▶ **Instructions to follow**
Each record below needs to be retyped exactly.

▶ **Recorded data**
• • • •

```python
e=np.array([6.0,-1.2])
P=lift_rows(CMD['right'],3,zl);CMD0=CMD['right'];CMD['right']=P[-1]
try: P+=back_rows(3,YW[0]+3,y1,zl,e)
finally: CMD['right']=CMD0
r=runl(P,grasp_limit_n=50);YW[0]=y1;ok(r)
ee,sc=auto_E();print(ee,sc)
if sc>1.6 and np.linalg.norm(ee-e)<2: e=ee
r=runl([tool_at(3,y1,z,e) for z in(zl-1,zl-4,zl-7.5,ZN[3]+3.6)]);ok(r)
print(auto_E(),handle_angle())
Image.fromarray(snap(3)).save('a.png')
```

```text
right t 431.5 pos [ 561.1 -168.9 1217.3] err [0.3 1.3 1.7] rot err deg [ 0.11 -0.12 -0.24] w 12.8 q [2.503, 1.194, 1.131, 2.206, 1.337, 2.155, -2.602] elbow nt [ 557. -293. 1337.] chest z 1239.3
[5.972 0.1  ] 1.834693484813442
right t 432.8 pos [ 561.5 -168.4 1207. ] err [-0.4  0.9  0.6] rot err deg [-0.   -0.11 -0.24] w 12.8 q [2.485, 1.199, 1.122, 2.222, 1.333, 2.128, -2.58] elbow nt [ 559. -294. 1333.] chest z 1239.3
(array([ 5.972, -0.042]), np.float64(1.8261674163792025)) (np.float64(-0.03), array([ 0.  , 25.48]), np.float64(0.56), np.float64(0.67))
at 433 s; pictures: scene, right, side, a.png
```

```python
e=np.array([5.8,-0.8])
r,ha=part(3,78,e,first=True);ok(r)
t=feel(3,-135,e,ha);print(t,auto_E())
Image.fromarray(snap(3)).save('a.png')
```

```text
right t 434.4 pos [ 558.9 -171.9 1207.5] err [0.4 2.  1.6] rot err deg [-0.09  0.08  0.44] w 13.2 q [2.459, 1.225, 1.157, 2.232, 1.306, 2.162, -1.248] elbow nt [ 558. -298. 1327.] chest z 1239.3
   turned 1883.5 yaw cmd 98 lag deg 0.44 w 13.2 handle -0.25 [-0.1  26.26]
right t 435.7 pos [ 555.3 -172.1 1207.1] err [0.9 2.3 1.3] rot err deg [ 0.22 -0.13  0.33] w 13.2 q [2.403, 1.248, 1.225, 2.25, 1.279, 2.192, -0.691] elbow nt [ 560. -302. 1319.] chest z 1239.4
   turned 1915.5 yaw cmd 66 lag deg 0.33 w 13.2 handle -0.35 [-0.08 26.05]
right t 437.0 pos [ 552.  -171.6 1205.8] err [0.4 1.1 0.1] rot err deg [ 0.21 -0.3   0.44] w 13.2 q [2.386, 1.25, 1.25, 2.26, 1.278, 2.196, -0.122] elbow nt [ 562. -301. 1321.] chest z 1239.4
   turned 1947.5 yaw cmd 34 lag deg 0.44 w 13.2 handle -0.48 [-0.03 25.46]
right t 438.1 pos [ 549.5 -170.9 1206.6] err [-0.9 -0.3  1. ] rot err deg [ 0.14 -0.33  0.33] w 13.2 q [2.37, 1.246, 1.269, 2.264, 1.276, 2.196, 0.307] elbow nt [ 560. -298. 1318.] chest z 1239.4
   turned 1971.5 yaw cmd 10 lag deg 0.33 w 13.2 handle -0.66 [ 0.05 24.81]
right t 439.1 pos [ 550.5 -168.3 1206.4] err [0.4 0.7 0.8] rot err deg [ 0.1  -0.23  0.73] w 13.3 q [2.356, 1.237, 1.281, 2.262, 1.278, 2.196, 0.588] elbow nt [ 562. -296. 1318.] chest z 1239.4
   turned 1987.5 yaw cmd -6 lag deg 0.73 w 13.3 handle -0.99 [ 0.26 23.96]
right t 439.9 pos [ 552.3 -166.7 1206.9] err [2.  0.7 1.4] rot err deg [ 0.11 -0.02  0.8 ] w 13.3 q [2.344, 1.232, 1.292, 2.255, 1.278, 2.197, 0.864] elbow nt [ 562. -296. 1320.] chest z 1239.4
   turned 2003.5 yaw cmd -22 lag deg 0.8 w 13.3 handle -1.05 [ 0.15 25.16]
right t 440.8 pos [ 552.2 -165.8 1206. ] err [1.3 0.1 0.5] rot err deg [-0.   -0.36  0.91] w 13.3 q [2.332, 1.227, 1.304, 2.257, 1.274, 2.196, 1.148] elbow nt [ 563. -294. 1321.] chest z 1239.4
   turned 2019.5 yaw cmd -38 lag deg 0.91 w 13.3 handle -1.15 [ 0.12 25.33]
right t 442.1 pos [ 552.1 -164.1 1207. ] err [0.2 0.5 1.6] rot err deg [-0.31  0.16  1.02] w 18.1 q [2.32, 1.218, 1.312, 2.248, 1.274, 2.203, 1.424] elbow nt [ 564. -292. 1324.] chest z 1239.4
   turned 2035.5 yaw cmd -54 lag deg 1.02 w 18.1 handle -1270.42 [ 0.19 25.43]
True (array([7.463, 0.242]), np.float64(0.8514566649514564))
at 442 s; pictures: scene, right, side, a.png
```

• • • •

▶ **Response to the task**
```python
e=np.array([6.0,-1.2])
P=lift_rows(CMD['right'],3,zl);CMD0=CMD['right'];CMD['right']=P[-1]
try: P+=back_rows(3,YW[0]+3,y1,zl,e)
finally: CMD['right']=CMD0
r=runl(P,grasp_limit_n=50);YW[0]=y1;ok(r)
ee,sc=auto_E();print(ee,sc)
if sc>1.6 and np.linalg.norm(ee-e)<2: e=ee
r=runl([tool_at(3,y1,z,e) for z in(zl-1,zl-4,zl-7.5,ZN[3]+3.6)]);ok(r)
print(auto_E(),handle_angle())
Image.fromarray(snap(3)).save('a.png')
```

```text
right t 431.5 pos [ 561.1 -168.9 1217.3] err [0.3 1.3 1.7] rot err deg [ 0.11 -0.12 -0.24] w 12.8 q [2.503, 1.194, 1.131, 2.206, 1.337, 2.155, -2.602] elbow nt [ 557. -293. 1337.] chest z 1239.3
[5.972 0.1  ] 1.834693484813442
right t 432.8 pos [ 561.5 -168.4 1207. ] err [-0.4  0.9  0.6] rot err deg [-0.   -0.11 -0.24] w 12.8 q [2.485, 1.199, 1.122, 2.222, 1.333, 2.128, -2.58] elbow nt [ 559. -294. 1333.] chest z 1239.3
(array([ 5.972, -0.042]), np.float64(1.8261674163792025)) (np.float64(-0.03), array([ 0.  , 25.48]), np.float64(0.56), np.float64(0.67))
at 433 s; pictures: scene, right, side, a.png
```

```python
e=np.array([5.8,-0.8])
r,ha=part(3,78,e,first=True);ok(r)
t=feel(3,-135,e,ha);print(t,auto_E())
Image.fromarray(snap(3)).save('a.png')
```

```text
right t 434.4 pos [ 558.9 -171.9 1207.5] err [0.4 2.  1.6] rot err deg [-0.09  0.08  0.44] w 13.2 q [2.459, 1.225, 1.157, 2.232, 1.306, 2.162, -1.248] elbow nt [ 558. -298. 1327.] chest z 1239.3
   turned 1883.5 yaw cmd 98 lag deg 0.44 w 13.2 handle -0.25 [-0.1  26.26]
right t 435.7 pos [ 555.3 -172.1 1207.1] err [0.9 2.3 1.3] rot err deg [ 0.22 -0.13  0.33] w 13.2 q [2.403, 1.248, 1.225, 2.25, 1.279, 2.192, -0.691] elbow nt [ 560. -302. 1319.] chest z 1239.4
   turned 1915.5 yaw cmd 66 lag deg 0.33 w 13.2 handle -0.35 [-0.08 26.05]
right t 437.0 pos [ 552.  -171.6 1205.8] err [0.4 1.1 0.1] rot err deg [ 0.21 -0.3   0.44] w 13.2 q [2.386, 1.25, 1.25, 2.26, 1.278, 2.196, -0.122] elbow nt [ 562. -301. 1321.] chest z 1239.4
   turned 1947.5 yaw cmd 34 lag deg 0.44 w 13.2 handle -0.48 [-0.03 25.46]
right t 438.1 pos [ 549.5 -170.9 1206.6] err [-0.9 -0.3  1. ] rot err deg [ 0.14 -0.33  0.33] w 13.2 q [2.37, 1.246, 1.269, 2.264, 1.276, 2.196, 0.307] elbow nt [ 560. -298. 1318.] chest z 1239.4
   turned 1971.5 yaw cmd 10 lag deg 0.33 w 13.2 handle -0.66 [ 0.05 24.81]
right t 439.1 pos [ 550.5 -168.3 1206.4] err [0.4 0.7 0.8] rot err deg [ 0.1  -0.23  0.73] w 13.3 q [2.356, 1.237, 1.281, 2.262, 1.278, 2.196, 0.588] elbow nt [ 562. -296. 1318.] chest z 1239.4
   turned 1987.5 yaw cmd -6 lag deg 0.73 w 13.3 handle -0.99 [ 0.26 23.96]
right t 439.9 pos [ 552.3 -166.7 1206.9] err [2.  0.7 1.4] rot err deg [ 0.11 -0.02  0.8 ] w 13.3 q [2.344, 1.232, 1.292, 2.255, 1.278, 2.197, 0.864] elbow nt [ 562. -296. 1320.] chest z 1239.4
   turned 2003.5 yaw cmd -22 lag deg 0.8 w 13.3 handle -1.05 [ 0.15 25.16]
right t 440.8 pos [ 552.2 -165.8 1206. ] err [1.3 0.1 0.5] rot err deg [-0.   -0.36  0.91] w 13.3 q [2.332, 1.227, 1.304, 2.257, 1.274, 2.196, 1.148] elbow nt [ 563. -294. 1321.] chest z 1239.4
   turned 2019.5 yaw cmd -38 lag deg 0.91 w 13.3 handle -1.15 [ 0.12 25.33]
right t 442.1 pos [ 552.1 -164.1 1207. ] err [0.2 0.5 1.6] rot err deg [-0.31  0.16  1.02] w 18.1 q [2.32, 1.218, 1.312, 2.248, 1.274, 2.203, 1.424] elbow nt [ 564. -292. 1324.] chest z 1239.4
   turned 2035.5 yaw cmd -54 lag deg 1.02 w 18.1 handle -1270.42 [ 0.19 25.43]
True (array([7.463, 0.242]), np.float64(0.8514566649514564))
at 442 s; pictures: scene, right, side, a.png
```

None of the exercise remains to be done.